Mark Hyman, director of UMD’s Shirley Povich Center for Sports Journalism told WAPO:

“People increasingly have an awareness of the issue and are empathetic toward the journey that transgender people are on, but the notion that they are competing against athletes that are born a particular sex are lagging behind that,” Hyman said.

 

According to The HIll’s analyst Ryan Grim:

The race class narrative is an update on a theme that 19th century populist pushed, most famously by Tom Watson, who said to white and black farmers famously: ” You are kept apart that you may be separately fleeced of your earnings, you’re made to hate each other because upon that hatred is rested the keystone of the arch of financial despotism, which enslaves you both. ”

The Trans rights memo suggests a similar tack. Specifically, the memo argues “We can and should connect justice for transgender people to issues of racial and economic justice. And by doing so we move our base and persuadable audience on key metrics of support.”

Trans swimmer Lia Thomas certainly got this cue and has been comparing her plight to Jackie Robinson.

Left Lia Thomas, Right Jackie Robinson the first African American to play in Major League Baseball

Dailymail reported:

‘She compares herself to Jackie Robinson,’ the teammate added, referencing the fact that Robinson broke the race barrier to become the first black man to play Major League Baseball.

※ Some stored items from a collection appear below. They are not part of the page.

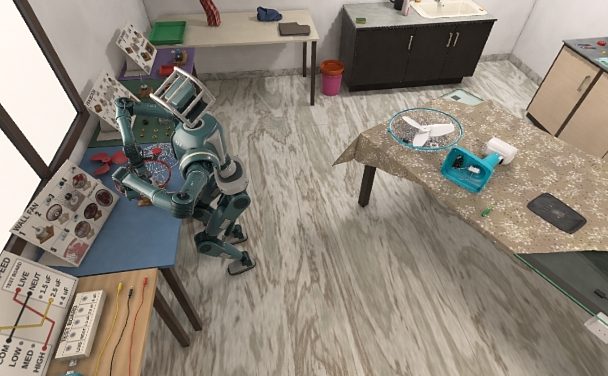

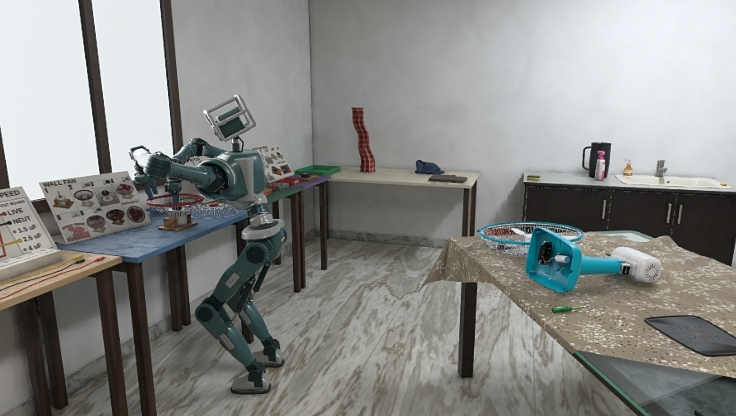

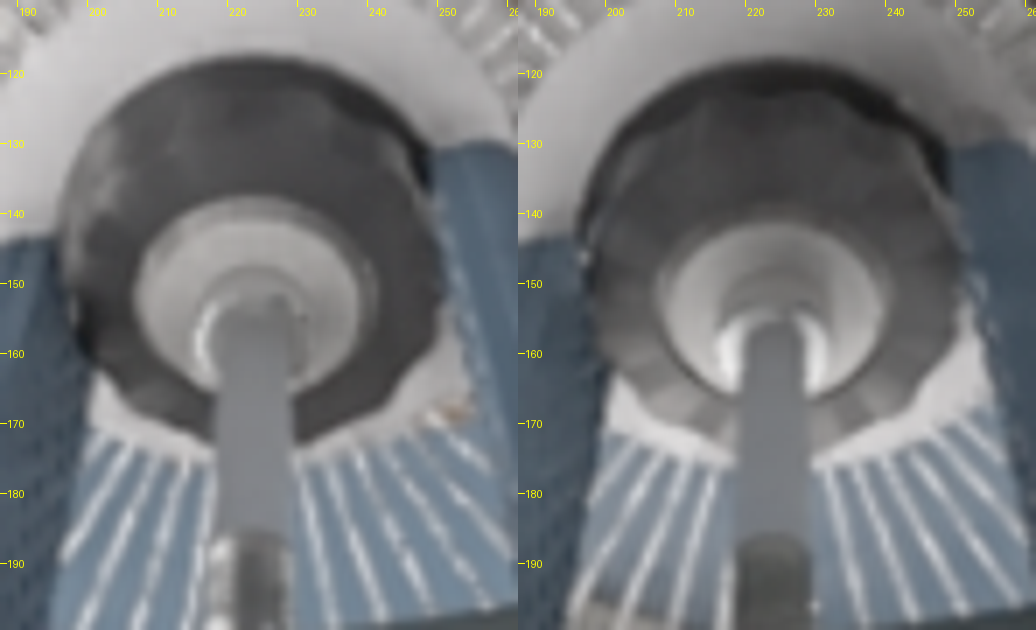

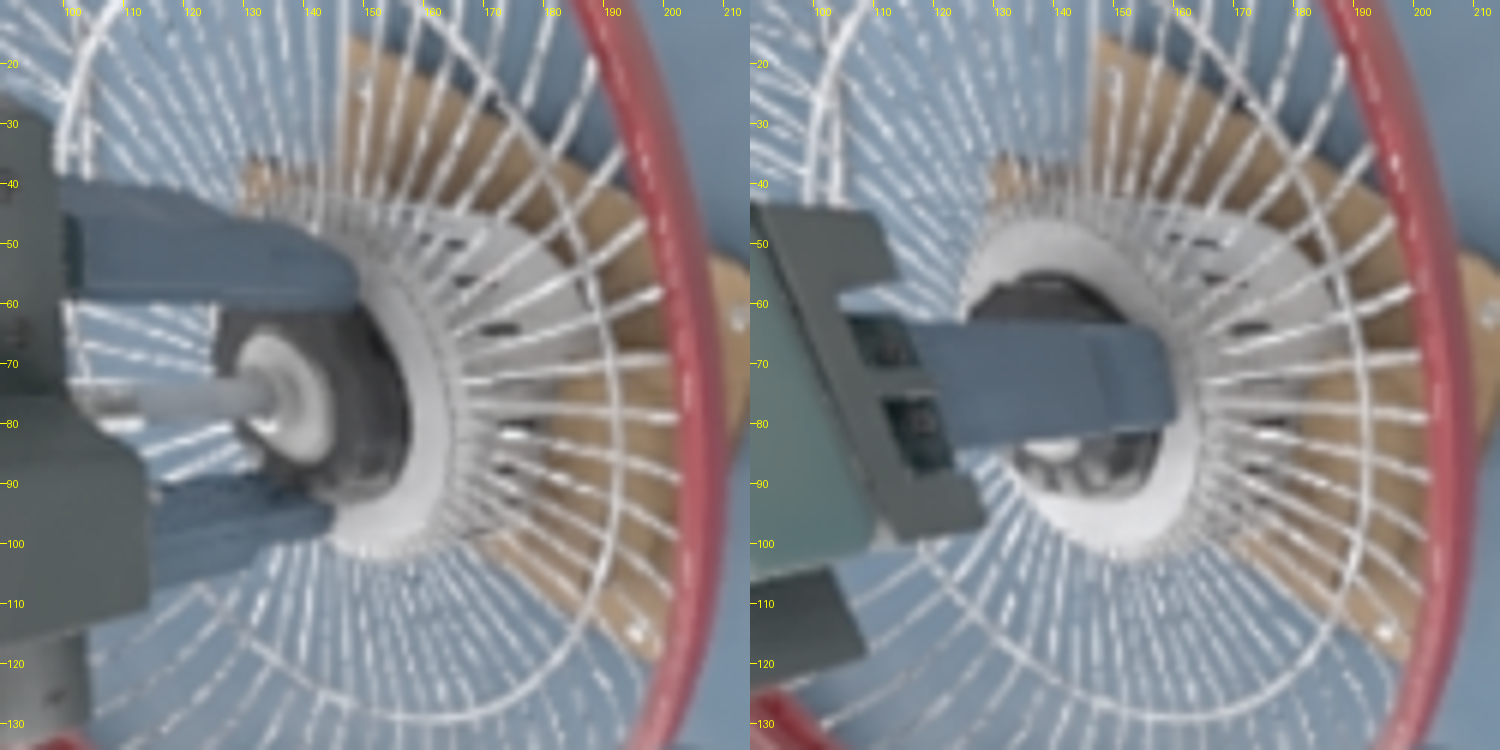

‘She said she is like the Jackie Robinson of trans sports.’

 

Ryan Grim shined a light on why this strategy might work:

The strategy of linking trans rights to racial justice echoes of strategy advocated in a while The distributed 2019 memo that analyzed the rapid success of the trans rights movement in several European countries. One of the key lessons learned was “tie your campaign to more popular reform”. Specifically, it cited the success of linking trans rights to marriage equality and moving it all forward at once. It also then advised ” avoid excessive press coverage and exposure”.